Ukraine: Russia to cut natural gas from Finland

Copenhagen, Denmark –

Russia will cut off natural gas to Finland after the Nordic country which applied for NATO membership this week refused President Vladimir Putin’s request to pay in rubles, Finland’s state-owned energy company said on Friday, the latest escalation on European energy amid war in Ukraine.

Finland is the latest country to lose energy supply, which is used to generate electricity and the power industry, after rejecting Russia’s decree. Poland and Bulgaria were cut off late last month but, along with Finland, were relatively minor customers who had prepared to move away from Russian natural gas.

Putin said “unfriendly foreign buyers” are opening two accounts in state-owned Gazprombank, one to pay in euros and dollars as specified in the contracts and the other in roubles. Italian energy company Eni said this week it was “initiating procedures” to open an account in euros and roubles.

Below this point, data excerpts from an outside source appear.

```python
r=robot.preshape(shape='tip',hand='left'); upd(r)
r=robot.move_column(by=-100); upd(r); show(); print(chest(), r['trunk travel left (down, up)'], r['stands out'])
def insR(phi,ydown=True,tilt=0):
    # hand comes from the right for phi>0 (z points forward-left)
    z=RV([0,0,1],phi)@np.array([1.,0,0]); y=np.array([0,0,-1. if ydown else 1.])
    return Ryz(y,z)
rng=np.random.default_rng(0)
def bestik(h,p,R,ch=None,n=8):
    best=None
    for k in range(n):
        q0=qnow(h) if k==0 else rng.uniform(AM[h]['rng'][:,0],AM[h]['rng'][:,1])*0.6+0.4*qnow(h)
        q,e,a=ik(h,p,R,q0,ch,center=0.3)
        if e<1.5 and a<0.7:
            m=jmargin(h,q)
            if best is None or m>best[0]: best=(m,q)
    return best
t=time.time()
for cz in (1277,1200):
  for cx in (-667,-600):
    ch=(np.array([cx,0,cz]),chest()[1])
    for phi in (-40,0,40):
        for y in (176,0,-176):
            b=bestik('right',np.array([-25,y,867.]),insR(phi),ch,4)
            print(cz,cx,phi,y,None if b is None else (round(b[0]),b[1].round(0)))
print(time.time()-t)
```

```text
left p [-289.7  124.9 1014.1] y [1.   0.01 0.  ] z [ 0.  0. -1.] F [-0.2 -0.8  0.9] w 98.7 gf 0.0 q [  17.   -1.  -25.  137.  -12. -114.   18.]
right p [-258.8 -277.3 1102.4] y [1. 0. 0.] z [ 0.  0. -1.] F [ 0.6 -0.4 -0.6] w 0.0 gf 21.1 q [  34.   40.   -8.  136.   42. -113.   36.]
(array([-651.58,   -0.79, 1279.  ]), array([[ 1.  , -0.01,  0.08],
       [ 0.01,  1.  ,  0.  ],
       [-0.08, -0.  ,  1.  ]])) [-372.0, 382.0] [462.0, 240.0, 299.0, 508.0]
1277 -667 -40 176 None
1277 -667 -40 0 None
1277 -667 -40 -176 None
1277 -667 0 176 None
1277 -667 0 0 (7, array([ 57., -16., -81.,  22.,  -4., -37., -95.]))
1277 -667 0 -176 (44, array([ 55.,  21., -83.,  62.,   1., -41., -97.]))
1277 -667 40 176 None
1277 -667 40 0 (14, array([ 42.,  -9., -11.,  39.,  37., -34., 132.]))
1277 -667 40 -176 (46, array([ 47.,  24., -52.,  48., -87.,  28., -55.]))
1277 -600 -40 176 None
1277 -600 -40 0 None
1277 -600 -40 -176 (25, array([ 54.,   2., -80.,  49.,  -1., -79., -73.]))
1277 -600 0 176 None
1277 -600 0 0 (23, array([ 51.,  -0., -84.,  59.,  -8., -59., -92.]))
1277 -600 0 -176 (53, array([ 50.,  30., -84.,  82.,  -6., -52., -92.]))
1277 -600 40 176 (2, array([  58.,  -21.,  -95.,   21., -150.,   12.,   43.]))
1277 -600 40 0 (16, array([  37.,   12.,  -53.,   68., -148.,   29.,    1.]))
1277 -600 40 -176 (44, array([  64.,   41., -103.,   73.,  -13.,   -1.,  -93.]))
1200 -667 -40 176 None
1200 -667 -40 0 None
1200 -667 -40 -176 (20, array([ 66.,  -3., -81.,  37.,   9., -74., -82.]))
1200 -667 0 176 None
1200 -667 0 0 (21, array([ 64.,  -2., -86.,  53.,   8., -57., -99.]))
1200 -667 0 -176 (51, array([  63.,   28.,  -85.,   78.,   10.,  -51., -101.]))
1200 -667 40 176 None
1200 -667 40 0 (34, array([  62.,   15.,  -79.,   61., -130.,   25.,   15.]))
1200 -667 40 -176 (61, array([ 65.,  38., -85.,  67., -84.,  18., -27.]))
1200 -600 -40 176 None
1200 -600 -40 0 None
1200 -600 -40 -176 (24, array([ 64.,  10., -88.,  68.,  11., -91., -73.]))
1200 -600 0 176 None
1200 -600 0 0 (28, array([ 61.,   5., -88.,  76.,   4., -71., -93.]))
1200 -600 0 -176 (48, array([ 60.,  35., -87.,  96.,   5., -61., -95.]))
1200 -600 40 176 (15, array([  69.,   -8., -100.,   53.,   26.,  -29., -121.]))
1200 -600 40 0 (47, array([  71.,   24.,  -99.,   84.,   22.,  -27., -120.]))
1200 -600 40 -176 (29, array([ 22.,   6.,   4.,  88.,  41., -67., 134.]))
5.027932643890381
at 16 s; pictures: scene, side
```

The European Commission, the European Union’s executive body, said the system does not violate EU sanctions if countries make payment in the currency specified in their contracts and then officially report that the payment process is finished. But he says opening a second ruble account would violate the sanctions.

This left countries scrambling to decide what to do next. Analysts say the EU’s position is ambiguous enough to allow the Kremlin to keep trying to undermine the unity of the 27 member countries, but losing big European customers like Italy and Germany would cost Russia dearly. . It comes as Europe tries to reduce its dependence on Russian oil and gas to avoid pouring hundreds of millions into Putin’s war chest every day, but to build up enough reserves before winter from the scarce world reserves.

Finland has refused the new payment system, with energy company Gasum saying its supply from Russia will be cut off on Saturday.

CEO Mika Wiljanen called the cut “very regrettable”.

But “provided there are no disruptions to the gas transmission network, we will be able to supply all of our customers with gas in the coming months,” Wiljanen said.

Natural gas accounted for just 6% of Finland’s total energy consumption in 2020, Finnish broadcaster YLE said. Almost all of this gas came from Russia. This pales in comparison to major importers like Italy and Germany, which get 40% and 35% of their gas from Russia, respectively.

According to Finland’s Gasum, Russian energy giant Gazprom said in April that future payments under its supply contract should be made in rubles instead of euros.

The cut was announced the same week that Finland, along with Sweden, applied to join the NATO military organization, marking one of the biggest geopolitical ramifications of the war that could rewrite Europe’s security map. ‘Europe.

The gas cut “has more to do with the sanctions and the fact that they want to be paid in rubles” than with Finland’s NATO bid, said Charly Salonius-Pasternak, an analyst at the Finnish Institute international affairs in Helsinki.

“Russia uses its energy as a weapon in its geopolitical thinking,” he said. “It will have little impact on Finland, which has diversified its energy (sources) in recent years. »

The Helsinki government said on Friday it had signed a 10-year lease for a floating liquefied natural gas terminal in the Gulf of Finland and that the necessary port structures will be built along the coasts of the Nordic country and the Estonia, said Economy Minister Mika Lintila. in a report.

It “will play a major role in securing the gas supply for Finnish industry,” Lintila said. The ship should be ready to operate by next winter.

Finland and Estonia have cooperated to lease the LNG terminal, which will provide enough storage and supply capacity to allow Russian gas to be phased out in neighboring countries, Gasgrid Finland, the transmission grid company, said. A gas pipeline between the neighbors will allow gas to be imported from the Baltic States instead of Russia.

Meanwhile, Italian firm Eni said on Tuesday it was preparing to follow Putin’s decree “in view of the imminent payment due in the coming days”, but disagreed with the changes.